Linklaters has advised the joint lead managers and joint bookrunners on the debut sovereign bond issue by the Federal Democratic Republic of Ethiopia. Ethiopia has taken advantage of record demand for high yielding African debt to raise US$1 billion, the proceeds of which will be used to fund planned government capital expenditure in priority areas including industrial zone development and the development of the sugar and energy industries. The 10-year bonds were priced to yield 6.625 percent.
The deal represents another landmark issuance for the continent, following the $2 billion debt issue from Kenya earlier this year, one the largest ever debut issuances in Africa. Linklaters also advised on this transaction.

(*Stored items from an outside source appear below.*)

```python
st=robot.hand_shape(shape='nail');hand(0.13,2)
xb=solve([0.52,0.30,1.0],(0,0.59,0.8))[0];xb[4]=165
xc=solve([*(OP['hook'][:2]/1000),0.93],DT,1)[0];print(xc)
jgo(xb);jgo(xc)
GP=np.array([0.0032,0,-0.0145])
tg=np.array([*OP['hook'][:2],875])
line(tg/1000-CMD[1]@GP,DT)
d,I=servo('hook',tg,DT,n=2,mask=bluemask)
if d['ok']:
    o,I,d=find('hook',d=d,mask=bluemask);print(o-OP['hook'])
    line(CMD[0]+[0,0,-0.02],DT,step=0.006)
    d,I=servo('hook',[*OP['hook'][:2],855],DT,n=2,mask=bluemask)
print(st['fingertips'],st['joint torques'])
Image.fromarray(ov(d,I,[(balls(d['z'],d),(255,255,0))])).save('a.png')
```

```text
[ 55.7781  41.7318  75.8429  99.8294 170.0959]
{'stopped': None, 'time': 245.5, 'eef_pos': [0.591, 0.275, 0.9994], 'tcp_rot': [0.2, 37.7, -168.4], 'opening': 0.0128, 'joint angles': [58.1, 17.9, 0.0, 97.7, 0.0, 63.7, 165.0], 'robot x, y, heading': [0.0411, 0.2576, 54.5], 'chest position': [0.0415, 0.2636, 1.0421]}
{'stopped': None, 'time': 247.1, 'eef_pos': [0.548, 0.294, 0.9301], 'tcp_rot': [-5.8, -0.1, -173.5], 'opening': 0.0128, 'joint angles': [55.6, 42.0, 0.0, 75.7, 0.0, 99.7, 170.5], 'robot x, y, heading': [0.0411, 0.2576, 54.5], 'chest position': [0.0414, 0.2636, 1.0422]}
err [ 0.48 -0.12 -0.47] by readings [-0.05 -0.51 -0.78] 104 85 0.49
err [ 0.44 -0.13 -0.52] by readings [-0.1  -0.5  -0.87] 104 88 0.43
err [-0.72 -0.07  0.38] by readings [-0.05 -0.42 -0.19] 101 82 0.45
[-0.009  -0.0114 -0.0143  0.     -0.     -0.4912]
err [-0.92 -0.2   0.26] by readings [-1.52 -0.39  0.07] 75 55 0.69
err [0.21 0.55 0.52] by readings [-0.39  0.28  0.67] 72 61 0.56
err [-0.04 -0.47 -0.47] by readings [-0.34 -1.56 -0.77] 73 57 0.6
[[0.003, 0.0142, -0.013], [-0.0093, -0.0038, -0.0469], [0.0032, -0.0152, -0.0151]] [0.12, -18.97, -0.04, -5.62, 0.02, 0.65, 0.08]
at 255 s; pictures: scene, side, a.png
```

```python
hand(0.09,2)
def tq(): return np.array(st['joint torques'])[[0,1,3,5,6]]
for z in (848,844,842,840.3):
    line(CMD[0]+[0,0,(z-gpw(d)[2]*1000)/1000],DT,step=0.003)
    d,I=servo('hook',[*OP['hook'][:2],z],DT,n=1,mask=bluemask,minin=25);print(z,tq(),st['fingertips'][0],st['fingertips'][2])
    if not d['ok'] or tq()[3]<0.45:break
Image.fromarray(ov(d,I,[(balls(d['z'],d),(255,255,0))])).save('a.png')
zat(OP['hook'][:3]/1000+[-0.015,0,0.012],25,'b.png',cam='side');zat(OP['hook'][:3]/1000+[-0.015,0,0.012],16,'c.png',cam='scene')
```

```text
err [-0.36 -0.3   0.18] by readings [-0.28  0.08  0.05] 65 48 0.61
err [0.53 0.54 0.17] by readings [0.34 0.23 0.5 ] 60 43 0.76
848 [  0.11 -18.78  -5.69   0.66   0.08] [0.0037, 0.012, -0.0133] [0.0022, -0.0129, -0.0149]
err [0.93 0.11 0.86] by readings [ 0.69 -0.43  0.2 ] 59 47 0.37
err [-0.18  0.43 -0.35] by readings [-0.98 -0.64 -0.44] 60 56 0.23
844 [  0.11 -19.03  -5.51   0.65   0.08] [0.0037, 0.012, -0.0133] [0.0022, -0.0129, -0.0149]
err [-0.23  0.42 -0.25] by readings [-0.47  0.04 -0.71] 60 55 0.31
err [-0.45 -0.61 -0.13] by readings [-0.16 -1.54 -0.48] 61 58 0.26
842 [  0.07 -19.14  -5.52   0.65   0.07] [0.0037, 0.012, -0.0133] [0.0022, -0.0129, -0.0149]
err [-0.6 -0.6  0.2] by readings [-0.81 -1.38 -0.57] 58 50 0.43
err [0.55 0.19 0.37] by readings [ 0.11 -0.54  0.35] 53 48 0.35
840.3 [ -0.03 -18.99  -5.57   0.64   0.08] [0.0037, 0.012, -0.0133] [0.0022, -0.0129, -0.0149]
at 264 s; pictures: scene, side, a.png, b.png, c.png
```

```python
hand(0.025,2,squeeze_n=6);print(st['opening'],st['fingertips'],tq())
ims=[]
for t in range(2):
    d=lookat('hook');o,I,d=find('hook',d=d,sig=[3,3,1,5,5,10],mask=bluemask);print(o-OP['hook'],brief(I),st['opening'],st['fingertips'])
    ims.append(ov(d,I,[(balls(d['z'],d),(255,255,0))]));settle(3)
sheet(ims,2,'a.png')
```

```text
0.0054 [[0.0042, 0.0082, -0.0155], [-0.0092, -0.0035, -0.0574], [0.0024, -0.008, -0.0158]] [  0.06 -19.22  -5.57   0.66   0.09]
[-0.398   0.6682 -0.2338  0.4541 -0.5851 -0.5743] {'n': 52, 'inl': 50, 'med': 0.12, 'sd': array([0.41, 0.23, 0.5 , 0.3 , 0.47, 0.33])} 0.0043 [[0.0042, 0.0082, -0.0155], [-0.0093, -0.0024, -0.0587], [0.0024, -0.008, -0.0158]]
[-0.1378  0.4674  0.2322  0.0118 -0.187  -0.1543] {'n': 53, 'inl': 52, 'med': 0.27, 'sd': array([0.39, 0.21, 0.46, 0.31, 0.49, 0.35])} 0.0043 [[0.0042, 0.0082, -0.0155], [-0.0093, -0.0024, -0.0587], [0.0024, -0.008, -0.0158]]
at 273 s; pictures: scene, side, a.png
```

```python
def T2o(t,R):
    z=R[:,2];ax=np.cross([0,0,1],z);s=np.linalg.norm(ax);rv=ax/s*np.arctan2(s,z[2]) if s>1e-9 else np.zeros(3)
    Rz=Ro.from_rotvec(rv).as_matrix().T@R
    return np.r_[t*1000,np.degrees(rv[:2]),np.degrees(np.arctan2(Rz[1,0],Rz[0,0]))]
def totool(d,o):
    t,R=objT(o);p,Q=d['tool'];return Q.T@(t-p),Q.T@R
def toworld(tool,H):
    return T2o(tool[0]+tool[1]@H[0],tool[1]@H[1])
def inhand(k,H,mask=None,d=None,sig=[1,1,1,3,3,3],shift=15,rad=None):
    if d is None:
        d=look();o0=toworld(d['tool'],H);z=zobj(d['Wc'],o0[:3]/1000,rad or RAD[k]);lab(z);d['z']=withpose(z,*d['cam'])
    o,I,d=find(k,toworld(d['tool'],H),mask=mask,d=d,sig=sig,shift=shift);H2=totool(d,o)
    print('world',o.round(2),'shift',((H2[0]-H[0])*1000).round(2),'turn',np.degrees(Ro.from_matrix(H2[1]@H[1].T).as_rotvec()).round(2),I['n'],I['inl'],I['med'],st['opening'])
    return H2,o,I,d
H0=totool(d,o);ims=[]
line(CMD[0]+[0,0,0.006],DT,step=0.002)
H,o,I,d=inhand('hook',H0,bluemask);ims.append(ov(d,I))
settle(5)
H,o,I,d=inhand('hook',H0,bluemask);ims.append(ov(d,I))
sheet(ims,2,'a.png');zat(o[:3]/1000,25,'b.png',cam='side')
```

Richard O’Callaghan, Capital Markets partner at Linklaters, said: “Frontier-market countries have really ramped up global debt sales this year, taking advantage of investor appetite for higher returns before the Federal Reserve looks potentially to raise interest rates next year.”
Cecil Quillen, US Capital Markets partner, commented: “We saw strong demand for African sovereign paper with Kenya’s debut sovereign bond earlier this year and this deal shows that the desire for exposure to some of the fastest growing markets in Africa hasn’t waned.”
The issue will take bond sales for the frontier portion of the market this year to a record-high $40bn, according to Dealogic data.
Andrew Jones, Head of Linklaters’ Africa Group, noted: “2014 has been a stand out year for capital raisings across all regions in Africa, with high activity levels across equity and debt capital markets, syndicated and term lending and project finance. It has been particularly pleasing to for us, as transaction advisers, to see such a broad range of sources of liquidity being accessed including: trading house lending, Islamic financing alongside ECA and local financing for large scale projects, local/international acquisition financing packages and dual listing solutions.”
The Linklaters team was led by UK Capital Markets partner Richard O’Callaghan and US Capital Markets partner Cecil Quillen and included associates Rob Ludwig, Cate Dean and Burc Ozcelik.